Origem da comunidade



 Embora não se saiba exatamente a origem da Comunidade Quilombola Baú, há fortes indícios que ela seja originária de pessoas que migraram da região da cidade do Serro, no Alto Jequitinhonha, cerca de 360 km da região hoje ocupada pela comunidade.
O que dá forte indício para essa origem são as histórias contadas pelas pessoas da comunidade sobre migração e outra Comunidade Quilombola Baú na cidade do Serro, como a moradora Srª Heroína Pacheco Santos,falaem entrevista dada a Neiva (2012)

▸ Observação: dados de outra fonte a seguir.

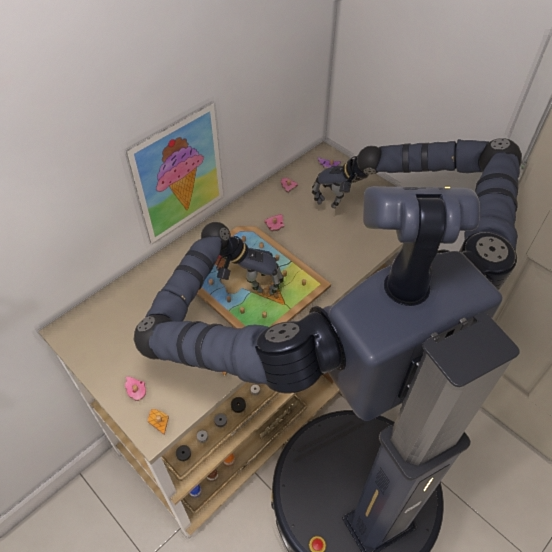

"Cresci ouvindo meu pai contar que meus avós saíram às escondidas de um
lugar chamado Serro perto de Diamantina andou noite e dia pelas estradas
sem parar de dia no mato e a noite nas estradas, a fome era tanta que assava
as precatas de coro cru e comia. Passaram por vários lugares até chegar num
lugar chamado Campo, ali eles foram comandados por um coronel. Ali
viveram e vivemos, construímos famílias. Meu pai morreu com o sinal dos
cravos da roseta nas costas, nunca me esqueço. Depois de varias gerações
saímos daquele lugar, pois não podíamos mais plantar nem criar animais.
Sem outra opção tivemos que mudar para a cidade para nossa própria
sobrevivência." (NEIVA, 2012, p. 32)

  A Fazenda Campo pertencia a Maurício Moura Gaspar de Oliveira. Posteriormente, foi dividida em várias fazendas distribuídas entre os filhos da família Murta. De acordo com relatos da comunidade a família Baú
reside na fazenda desde o século XIX.Este dado levanta uma lacuna histórica sobre a chegada da família Murta ao território Quilombola, ou da chegada dos quilombolas nas terras da família Murta e como foi a re-escravidão da comunidade depois de chegada à região de Araçuaí. O certo é que a comunidade foi retirada do seu território secularmente ocupado pelos conflitos com a escravidão, o acesso à saúde e educação pública e os direitos trabalhistas que não eram respeitados pelos fazendeiros (NEIVA, 2012).
  De acordo com Neiva (2012), a família Murta tinha na Comunidade Baú acesso a mão-de-obra muito barata, fornecendo a comunidade porções de terra para que eles pudessem produzir seus alimentos em regime de meeiros (NEIVA, 2012).
 O nome da Comunidade Quilombola Baú traz indícios das raízes étnicas da comunidade. De acordo com a comunidade, o nome Baú vem da sabedoria familiar de produzir baús para armazenar e transportar alimentos e roupas. Registro de Imóveis, Comarca de Araçuaí.